To defeat Gibbs' phenomenon in Fourier and Chebyshev series, Gottlieb et al. [D. Gottlieb, C.-W. Shu, A. Solomonoff, H. Vandeven, On the Gibbs phenomenon I: recovering exponential accuracy from the Fourier partial sum of a nonperiodic analytic function, J. Comput. Appl. Math. 43 (1992) 81-98] developed a “Gegenbauer reconstruction”. The partial sums of the Fourier or other spectral series are reexpanded as a series of Gegenbauer polynomials Cnm(x), recovering spectral accuracy even in the presence of shock waves or other discontinuities.

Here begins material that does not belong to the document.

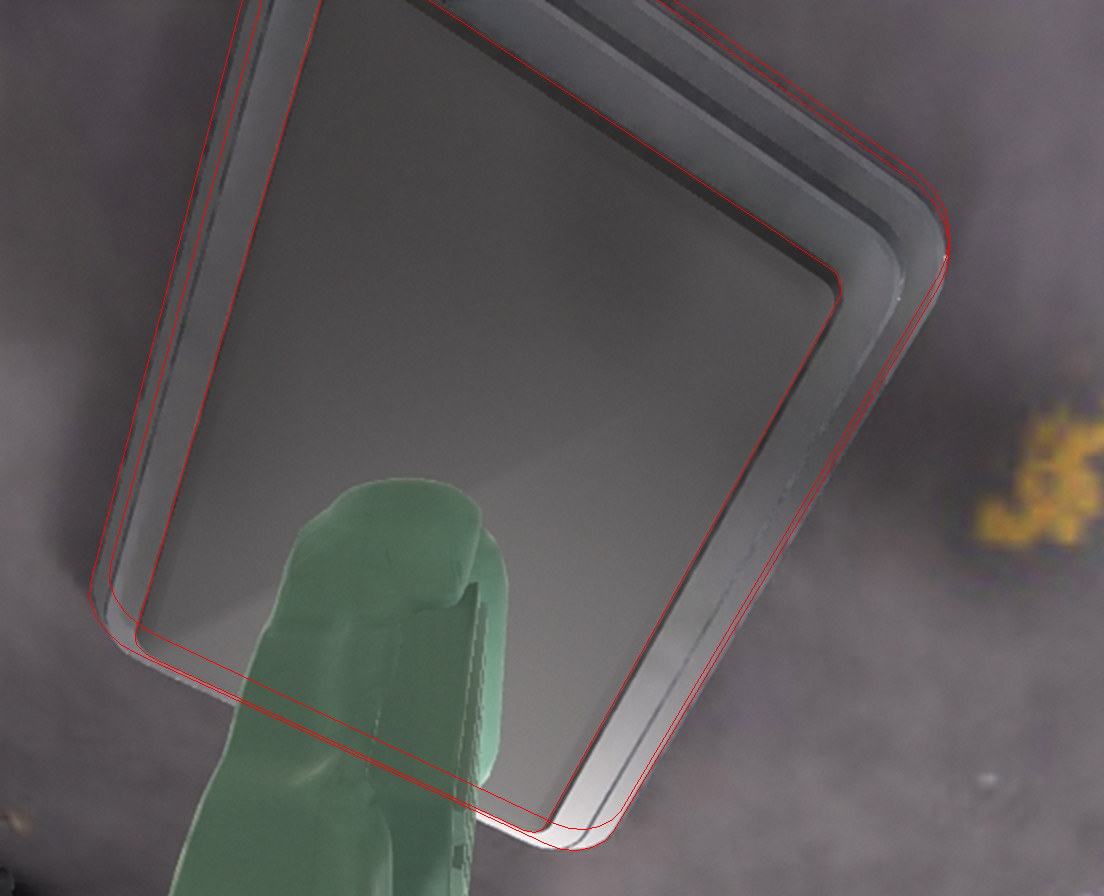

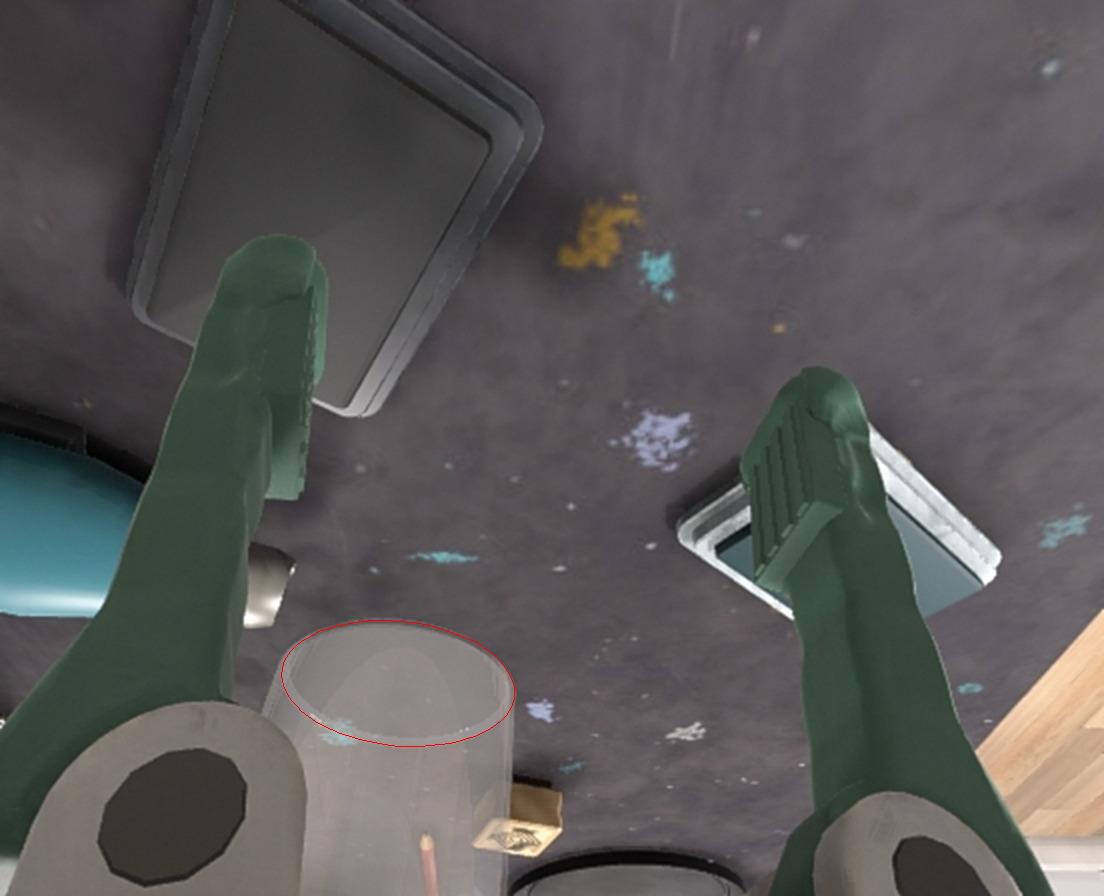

To achieve a rate of convergence which is exponential in N, however, Gegenbauer reconstruction, requires increasing the order m of the polynomials linearly with the truncation N of the series: m = βN for some constant β > 0. When the order m is fixed, it is well-known that the Gegenbauer series converges as N → ∞ everywhere on x ∈ [−1,1] if f(x), the function being expanded, is analytic on the interval. But what happens in the diagonal limit in which m, N tend to infinity simultaneously? We show that singularities of f(x) off the real axis can destroy convergence of this diagonal approximation process in the sense that the error diverges for subintervals of x ∈ [−1,1]. Gegenbauer reconstruction must therefore be constrained to use a sufficiently small ratio of order m to truncation N. This “off-axis singularity” constraint is likely to impair the effectiveness of the reconstruction in some applications.